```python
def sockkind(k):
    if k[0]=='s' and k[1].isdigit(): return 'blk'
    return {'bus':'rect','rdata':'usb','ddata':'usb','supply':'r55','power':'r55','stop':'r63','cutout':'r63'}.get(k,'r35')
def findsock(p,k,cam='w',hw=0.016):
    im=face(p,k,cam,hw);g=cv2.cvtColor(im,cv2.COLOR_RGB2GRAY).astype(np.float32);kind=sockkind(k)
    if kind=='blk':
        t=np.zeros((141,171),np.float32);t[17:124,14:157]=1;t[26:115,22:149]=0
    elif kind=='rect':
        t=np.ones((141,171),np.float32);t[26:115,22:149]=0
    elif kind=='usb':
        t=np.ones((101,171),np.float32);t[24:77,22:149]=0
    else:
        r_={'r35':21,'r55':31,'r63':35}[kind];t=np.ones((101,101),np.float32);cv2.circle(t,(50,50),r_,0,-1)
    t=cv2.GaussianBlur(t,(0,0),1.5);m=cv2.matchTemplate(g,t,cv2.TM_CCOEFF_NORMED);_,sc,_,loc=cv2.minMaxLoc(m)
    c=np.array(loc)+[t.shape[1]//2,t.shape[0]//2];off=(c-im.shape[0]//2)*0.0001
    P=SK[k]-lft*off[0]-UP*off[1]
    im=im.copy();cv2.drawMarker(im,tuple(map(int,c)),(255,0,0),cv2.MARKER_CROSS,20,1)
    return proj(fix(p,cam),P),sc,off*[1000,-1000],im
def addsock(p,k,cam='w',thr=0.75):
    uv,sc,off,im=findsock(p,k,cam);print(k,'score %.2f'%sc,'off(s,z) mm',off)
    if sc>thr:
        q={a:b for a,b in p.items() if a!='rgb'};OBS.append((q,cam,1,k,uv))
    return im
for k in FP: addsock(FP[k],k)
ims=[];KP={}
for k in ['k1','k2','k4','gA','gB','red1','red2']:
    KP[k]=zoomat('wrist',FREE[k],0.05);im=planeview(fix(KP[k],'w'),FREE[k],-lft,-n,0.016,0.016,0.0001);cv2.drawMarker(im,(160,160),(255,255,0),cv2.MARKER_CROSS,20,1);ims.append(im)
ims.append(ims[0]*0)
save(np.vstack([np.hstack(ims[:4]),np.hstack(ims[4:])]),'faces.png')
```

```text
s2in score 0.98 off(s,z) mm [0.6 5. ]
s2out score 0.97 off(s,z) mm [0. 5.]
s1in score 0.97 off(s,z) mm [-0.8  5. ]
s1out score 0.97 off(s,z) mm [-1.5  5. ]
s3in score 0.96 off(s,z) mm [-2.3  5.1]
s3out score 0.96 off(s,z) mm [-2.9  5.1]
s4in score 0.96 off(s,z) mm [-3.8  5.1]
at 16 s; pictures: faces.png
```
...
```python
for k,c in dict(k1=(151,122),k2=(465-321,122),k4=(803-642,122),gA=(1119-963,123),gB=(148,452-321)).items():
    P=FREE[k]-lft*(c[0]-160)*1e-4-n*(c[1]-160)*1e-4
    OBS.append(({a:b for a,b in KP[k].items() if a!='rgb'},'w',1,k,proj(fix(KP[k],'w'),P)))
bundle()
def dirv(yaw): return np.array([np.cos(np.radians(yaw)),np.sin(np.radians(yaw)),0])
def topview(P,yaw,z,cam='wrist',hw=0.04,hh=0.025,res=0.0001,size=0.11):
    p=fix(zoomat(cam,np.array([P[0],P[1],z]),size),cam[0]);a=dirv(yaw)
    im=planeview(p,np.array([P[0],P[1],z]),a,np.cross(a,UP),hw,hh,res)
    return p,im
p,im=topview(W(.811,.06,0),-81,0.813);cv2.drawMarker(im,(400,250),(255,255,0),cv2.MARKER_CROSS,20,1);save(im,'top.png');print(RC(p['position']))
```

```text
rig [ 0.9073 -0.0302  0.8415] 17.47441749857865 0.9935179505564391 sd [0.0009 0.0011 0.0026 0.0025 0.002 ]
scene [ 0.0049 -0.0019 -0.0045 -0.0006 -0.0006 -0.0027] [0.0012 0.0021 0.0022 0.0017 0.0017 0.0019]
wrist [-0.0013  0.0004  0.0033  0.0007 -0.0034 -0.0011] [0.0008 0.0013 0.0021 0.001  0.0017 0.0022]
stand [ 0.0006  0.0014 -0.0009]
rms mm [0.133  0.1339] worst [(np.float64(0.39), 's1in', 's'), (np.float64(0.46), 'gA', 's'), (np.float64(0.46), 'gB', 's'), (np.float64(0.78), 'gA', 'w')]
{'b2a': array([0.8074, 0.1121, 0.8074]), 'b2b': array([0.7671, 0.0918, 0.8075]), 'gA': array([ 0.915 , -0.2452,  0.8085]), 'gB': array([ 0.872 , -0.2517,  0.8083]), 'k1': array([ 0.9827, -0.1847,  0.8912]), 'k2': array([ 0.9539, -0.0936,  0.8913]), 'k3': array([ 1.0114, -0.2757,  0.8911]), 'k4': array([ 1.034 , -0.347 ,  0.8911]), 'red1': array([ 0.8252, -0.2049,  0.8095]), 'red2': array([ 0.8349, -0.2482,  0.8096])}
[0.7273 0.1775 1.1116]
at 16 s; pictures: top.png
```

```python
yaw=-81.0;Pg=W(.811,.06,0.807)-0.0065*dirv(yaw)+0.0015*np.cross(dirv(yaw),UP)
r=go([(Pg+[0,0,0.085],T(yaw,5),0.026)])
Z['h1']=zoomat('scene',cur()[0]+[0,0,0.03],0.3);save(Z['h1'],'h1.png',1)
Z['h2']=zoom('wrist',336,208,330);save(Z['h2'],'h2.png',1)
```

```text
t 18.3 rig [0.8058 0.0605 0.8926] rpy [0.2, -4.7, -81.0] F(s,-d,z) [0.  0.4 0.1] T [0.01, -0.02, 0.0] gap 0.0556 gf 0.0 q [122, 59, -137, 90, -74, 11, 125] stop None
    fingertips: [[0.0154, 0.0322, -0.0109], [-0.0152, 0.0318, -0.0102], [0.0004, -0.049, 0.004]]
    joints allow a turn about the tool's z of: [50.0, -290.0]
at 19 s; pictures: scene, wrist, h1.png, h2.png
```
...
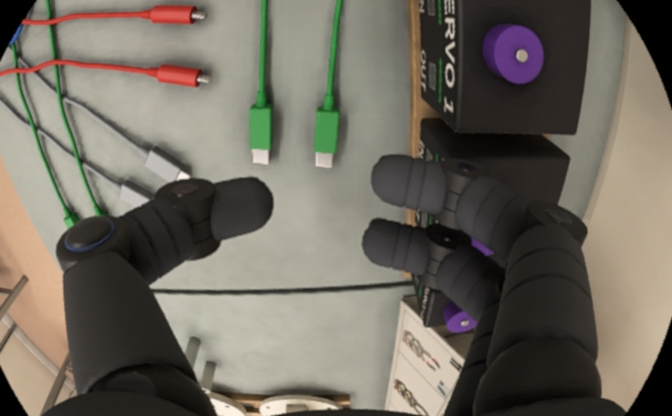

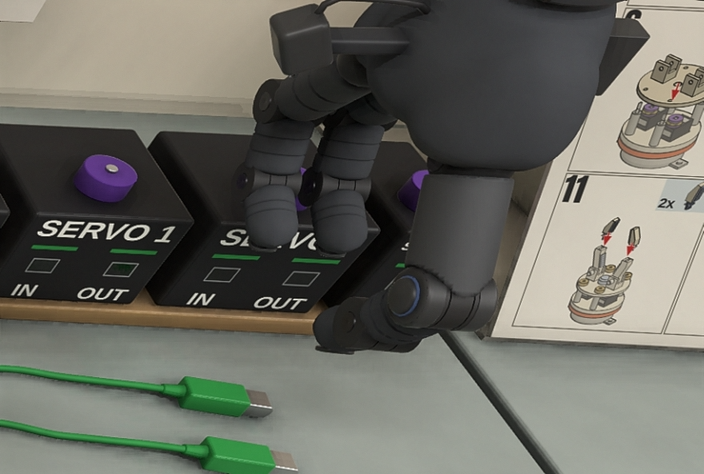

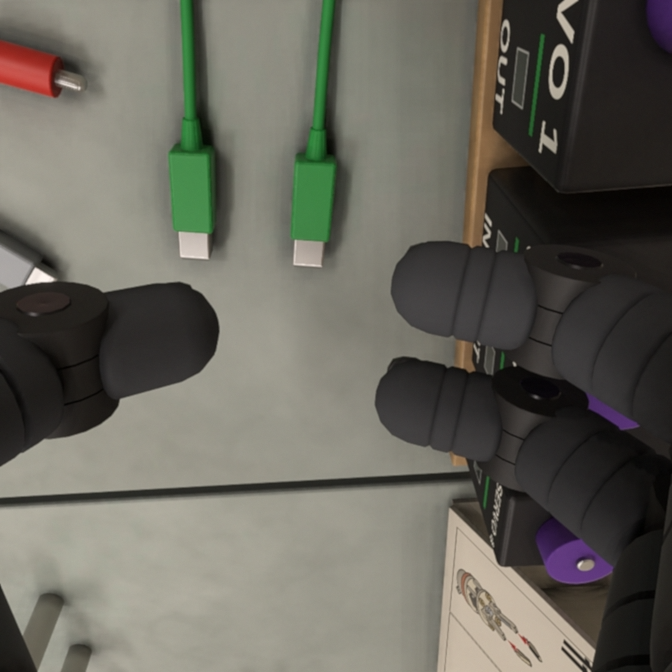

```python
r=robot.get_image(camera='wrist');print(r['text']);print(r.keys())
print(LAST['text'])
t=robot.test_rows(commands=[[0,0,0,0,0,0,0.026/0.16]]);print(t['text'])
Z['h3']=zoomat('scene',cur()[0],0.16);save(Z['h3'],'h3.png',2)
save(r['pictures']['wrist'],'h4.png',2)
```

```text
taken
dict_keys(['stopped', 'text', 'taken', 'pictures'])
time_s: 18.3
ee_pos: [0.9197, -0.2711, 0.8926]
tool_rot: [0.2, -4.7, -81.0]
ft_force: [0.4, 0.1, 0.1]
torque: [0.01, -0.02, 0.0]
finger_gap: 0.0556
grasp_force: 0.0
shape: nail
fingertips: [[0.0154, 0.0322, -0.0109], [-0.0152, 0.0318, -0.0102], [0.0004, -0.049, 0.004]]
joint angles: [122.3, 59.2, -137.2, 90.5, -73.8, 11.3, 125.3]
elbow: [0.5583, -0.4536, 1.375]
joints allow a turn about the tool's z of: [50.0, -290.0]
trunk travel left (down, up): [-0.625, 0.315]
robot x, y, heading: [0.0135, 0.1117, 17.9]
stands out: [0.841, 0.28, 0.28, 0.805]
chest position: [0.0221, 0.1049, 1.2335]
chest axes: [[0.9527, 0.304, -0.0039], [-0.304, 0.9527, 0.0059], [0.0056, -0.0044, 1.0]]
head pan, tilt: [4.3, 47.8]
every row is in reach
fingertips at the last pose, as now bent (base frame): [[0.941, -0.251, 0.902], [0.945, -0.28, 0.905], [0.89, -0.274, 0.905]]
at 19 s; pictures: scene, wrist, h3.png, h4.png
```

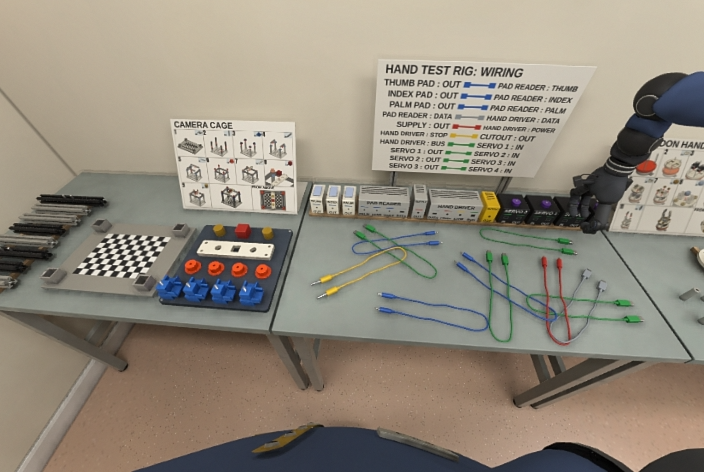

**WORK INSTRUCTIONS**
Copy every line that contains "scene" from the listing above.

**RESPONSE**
scene [ 0.0049 -0.0019 -0.0045 -0.0006 -0.0006 -0.0027] [0.0012 0.0021 0.0022 0.0017 0.0017 0.0019]
Z['h1']=zoomat('scene',cur()[0]+[0,0,0.03],0.3);save(Z['h1'],'h1.png',1)
at 19 s; pictures: scene, wrist, h1.png, h2.png
Z['h3']=zoomat('scene',cur()[0],0.16);save(Z['h3'],'h3.png',2)
at 19 s; pictures: scene, wrist, h3.png, h4.png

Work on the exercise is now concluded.